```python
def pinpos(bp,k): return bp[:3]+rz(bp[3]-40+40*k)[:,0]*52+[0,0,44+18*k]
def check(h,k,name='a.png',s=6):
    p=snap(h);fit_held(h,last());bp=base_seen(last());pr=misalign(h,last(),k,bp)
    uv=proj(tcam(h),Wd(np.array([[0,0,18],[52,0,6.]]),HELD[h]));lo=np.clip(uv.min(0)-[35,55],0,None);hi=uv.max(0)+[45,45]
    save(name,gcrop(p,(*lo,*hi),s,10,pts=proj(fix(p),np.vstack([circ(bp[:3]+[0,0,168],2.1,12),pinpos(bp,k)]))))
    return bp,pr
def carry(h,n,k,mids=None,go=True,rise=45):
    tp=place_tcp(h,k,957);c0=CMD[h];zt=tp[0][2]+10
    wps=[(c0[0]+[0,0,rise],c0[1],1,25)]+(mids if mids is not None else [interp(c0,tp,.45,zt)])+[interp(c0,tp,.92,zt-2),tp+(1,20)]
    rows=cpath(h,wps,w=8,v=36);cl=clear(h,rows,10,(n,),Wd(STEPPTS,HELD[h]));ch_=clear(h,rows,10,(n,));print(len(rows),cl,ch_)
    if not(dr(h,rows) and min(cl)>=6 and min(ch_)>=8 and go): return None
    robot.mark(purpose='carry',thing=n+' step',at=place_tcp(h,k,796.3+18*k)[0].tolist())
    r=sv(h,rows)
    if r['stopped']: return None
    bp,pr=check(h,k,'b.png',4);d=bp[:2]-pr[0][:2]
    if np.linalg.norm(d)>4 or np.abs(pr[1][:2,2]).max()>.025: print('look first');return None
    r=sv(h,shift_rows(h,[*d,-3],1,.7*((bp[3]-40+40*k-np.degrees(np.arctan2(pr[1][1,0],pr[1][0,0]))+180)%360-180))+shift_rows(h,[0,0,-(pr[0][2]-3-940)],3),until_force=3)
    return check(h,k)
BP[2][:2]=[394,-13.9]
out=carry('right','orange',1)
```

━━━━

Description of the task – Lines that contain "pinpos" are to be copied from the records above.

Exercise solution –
def pinpos(bp,k): return bp[:3]+rz(bp[3]-40+40*k)[:,0]*52+[0,0,44+18*k]
    save(name,gcrop(p,(*lo,*hi),s,10,pts=proj(fix(p),np.vstack([circ(bp[:3]+[0,0,168],2.1,12),pinpos(bp,k)]))))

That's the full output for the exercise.